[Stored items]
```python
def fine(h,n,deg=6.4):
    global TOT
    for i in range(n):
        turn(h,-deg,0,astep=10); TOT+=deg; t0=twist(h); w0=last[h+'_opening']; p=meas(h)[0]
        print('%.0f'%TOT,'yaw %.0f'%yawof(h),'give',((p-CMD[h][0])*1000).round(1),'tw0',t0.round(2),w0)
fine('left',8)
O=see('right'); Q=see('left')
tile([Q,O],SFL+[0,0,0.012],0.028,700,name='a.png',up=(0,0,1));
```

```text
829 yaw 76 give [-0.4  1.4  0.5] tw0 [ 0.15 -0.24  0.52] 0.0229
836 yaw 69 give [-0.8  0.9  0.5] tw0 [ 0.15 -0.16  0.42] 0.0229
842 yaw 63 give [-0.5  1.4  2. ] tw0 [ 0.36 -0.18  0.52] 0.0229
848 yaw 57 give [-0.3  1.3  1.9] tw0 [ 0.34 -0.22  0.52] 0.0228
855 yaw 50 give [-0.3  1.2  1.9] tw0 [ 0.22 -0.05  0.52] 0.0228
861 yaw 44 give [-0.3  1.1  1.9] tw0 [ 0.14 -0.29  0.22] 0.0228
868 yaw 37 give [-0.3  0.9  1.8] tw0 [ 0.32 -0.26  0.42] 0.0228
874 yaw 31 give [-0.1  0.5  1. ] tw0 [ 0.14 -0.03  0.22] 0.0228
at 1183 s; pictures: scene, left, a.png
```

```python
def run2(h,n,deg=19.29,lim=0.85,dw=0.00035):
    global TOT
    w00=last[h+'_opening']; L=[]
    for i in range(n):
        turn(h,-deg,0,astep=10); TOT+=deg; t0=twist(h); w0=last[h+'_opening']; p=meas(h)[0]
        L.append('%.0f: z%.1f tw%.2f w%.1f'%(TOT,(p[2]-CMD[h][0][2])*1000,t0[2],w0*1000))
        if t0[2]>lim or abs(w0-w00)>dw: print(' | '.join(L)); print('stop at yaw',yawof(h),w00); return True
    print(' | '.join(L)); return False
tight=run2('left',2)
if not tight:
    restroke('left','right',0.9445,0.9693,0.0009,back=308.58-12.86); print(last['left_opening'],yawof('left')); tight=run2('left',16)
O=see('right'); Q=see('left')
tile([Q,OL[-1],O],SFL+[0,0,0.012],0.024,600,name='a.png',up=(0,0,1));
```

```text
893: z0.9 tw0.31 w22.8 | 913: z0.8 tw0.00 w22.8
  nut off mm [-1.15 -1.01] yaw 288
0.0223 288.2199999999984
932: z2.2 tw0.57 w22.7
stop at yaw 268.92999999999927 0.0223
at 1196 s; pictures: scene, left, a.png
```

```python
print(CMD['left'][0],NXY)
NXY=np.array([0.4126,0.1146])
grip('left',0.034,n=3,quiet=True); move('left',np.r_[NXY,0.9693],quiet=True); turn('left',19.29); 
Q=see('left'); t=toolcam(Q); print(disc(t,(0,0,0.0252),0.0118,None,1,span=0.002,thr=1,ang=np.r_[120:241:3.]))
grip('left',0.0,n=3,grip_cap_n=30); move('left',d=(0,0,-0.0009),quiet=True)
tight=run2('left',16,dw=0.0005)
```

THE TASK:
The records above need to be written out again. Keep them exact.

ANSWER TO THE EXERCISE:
```python
def fine(h,n,deg=6.4):
    global TOT
    for i in range(n):
        turn(h,-deg,0,astep=10); TOT+=deg; t0=twist(h); w0=last[h+'_opening']; p=meas(h)[0]
        print('%.0f'%TOT,'yaw %.0f'%yawof(h),'give',((p-CMD[h][0])*1000).round(1),'tw0',t0.round(2),w0)
fine('left',8)
O=see('right'); Q=see('left')
tile([Q,O],SFL+[0,0,0.012],0.028,700,name='a.png',up=(0,0,1));
```

```text
829 yaw 76 give [-0.4  1.4  0.5] tw0 [ 0.15 -0.24  0.52] 0.0229
836 yaw 69 give [-0.8  0.9  0.5] tw0 [ 0.15 -0.16  0.42] 0.0229
842 yaw 63 give [-0.5  1.4  2. ] tw0 [ 0.36 -0.18  0.52] 0.0229
848 yaw 57 give [-0.3  1.3  1.9] tw0 [ 0.34 -0.22  0.52] 0.0228
855 yaw 50 give [-0.3  1.2  1.9] tw0 [ 0.22 -0.05  0.52] 0.0228
861 yaw 44 give [-0.3  1.1  1.9] tw0 [ 0.14 -0.29  0.22] 0.0228
868 yaw 37 give [-0.3  0.9  1.8] tw0 [ 0.32 -0.26  0.42] 0.0228
874 yaw 31 give [-0.1  0.5  1. ] tw0 [ 0.14 -0.03  0.22] 0.0228
at 1183 s; pictures: scene, left, a.png
```

```python
def run2(h,n,deg=19.29,lim=0.85,dw=0.00035):
    global TOT
    w00=last[h+'_opening']; L=[]
    for i in range(n):
        turn(h,-deg,0,astep=10); TOT+=deg; t0=twist(h); w0=last[h+'_opening']; p=meas(h)[0]
        L.append('%.0f: z%.1f tw%.2f w%.1f'%(TOT,(p[2]-CMD[h][0][2])*1000,t0[2],w0*1000))
        if t0[2]>lim or abs(w0-w00)>dw: print(' | '.join(L)); print('stop at yaw',yawof(h),w00); return True
    print(' | '.join(L)); return False
tight=run2('left',2)
if not tight:
    restroke('left','right',0.9445,0.9693,0.0009,back=308.58-12.86); print(last['left_opening'],yawof('left')); tight=run2('left',16)
O=see('right'); Q=see('left')
tile([Q,OL[-1],O],SFL+[0,0,0.012],0.024,600,name='a.png',up=(0,0,1));
```

```text
893: z0.9 tw0.31 w22.8 | 913: z0.8 tw0.00 w22.8
  nut off mm [-1.15 -1.01] yaw 288
0.0223 288.2199999999984
932: z2.2 tw0.57 w22.7
stop at yaw 268.92999999999927 0.0223
at 1196 s; pictures: scene, left, a.png
```

```python
print(CMD['left'][0],NXY)
NXY=np.array([0.4126,0.1146])
grip('left',0.034,n=3,quiet=True); move('left',np.r_[NXY,0.9693],quiet=True); turn('left',19.29); 
Q=see('left'); t=toolcam(Q); print(disc(t,(0,0,0.0252),0.0118,None,1,span=0.002,thr=1,ang=np.r_[120:241:3.]))
grip('left',0.0,n=3,grip_cap_n=30); move('left',d=(0,0,-0.0009),quiet=True)
tight=run2('left',16,dw=0.0005)
```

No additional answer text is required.